• Crit Care · Jan 2009

    Comment

    The propofol infusion syndrome: more puzzling evidence on a complex and poorly characterized disorder.

    • Olaf L Cremer.
    • Department of Intensive Care, University Medical Centre Utrecht, CX Utrecht, The Netherlands. o.l.cremer@umcutrecht.nl
    • Crit Care. 2009 Jan 1; 13 (6): 1012.

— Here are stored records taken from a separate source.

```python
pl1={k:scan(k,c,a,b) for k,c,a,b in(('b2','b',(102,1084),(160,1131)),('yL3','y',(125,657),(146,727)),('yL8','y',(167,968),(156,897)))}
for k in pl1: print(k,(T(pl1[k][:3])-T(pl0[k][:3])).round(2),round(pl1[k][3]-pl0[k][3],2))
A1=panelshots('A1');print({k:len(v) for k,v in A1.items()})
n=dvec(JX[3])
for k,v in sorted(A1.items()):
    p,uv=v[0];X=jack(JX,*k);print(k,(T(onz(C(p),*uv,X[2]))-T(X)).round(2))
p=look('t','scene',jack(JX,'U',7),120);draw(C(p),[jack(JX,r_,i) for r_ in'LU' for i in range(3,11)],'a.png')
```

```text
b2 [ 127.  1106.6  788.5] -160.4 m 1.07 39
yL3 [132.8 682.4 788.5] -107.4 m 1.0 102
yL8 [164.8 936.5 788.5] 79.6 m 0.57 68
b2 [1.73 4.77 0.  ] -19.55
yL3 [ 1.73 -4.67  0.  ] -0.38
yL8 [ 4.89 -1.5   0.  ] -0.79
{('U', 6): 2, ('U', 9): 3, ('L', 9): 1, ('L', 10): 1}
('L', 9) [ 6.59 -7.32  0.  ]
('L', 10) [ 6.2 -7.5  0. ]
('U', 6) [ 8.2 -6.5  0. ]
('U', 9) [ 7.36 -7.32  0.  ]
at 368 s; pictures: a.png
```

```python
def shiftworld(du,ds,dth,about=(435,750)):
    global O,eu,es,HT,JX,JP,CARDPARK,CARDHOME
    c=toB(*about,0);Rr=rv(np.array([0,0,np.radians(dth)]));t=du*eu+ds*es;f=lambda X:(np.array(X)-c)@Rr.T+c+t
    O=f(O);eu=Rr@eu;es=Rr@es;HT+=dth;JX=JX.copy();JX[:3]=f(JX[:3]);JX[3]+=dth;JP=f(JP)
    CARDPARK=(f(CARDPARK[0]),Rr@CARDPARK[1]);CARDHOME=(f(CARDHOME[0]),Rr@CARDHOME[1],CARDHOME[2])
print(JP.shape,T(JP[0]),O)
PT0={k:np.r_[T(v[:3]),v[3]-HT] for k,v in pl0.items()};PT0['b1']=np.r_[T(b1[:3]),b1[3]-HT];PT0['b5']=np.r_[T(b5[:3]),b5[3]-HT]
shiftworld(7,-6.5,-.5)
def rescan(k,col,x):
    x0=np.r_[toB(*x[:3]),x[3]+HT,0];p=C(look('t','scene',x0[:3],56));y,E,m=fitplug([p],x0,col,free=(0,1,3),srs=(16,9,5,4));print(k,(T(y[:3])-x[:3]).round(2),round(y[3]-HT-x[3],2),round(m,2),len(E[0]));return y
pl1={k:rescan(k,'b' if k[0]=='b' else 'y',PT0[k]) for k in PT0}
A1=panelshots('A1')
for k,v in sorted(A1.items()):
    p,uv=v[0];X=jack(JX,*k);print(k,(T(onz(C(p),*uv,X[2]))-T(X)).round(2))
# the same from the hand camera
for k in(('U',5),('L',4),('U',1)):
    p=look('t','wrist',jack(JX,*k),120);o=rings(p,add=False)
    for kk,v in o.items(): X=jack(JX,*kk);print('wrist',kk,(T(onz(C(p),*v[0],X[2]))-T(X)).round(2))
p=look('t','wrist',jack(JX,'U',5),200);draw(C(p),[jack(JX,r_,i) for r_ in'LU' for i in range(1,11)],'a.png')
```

    AbstractThe propofol infusion syndrome is a potentially devastating cardiovascular and metabolic derangement that has been described in both pediatric and adult patients sedated with propofol. Despite a large number of case reports that have appeared in the literature since 1992, the precise clinical features and pathophysiology of this disorder remain uncertain. Historically, the syndrome has been characterized by the occurrence of lactic acidosis, rhabdomyolysis, and circulatory collapse after several days of high-dose propofol infusion. The affected patients were typically young and critically ill, and the reported mortality was high. More recently, a number of atypical cases have been reported with favorable outcomes. These occurred after short-term or lower-dose infusions in noncritically ill patients in whom generally only a subset of the classical syndrome features was observed. It remains unclear whether these reports reflect true propofol infusion syndrome detected at an earlier and more salvageable stage, or mere associations with the use of sedative agents in general. Without better information on the true incidence of the propofol infusion syndrome, clinical guidelines on the safe use of this drug remain unsupported by good evidence.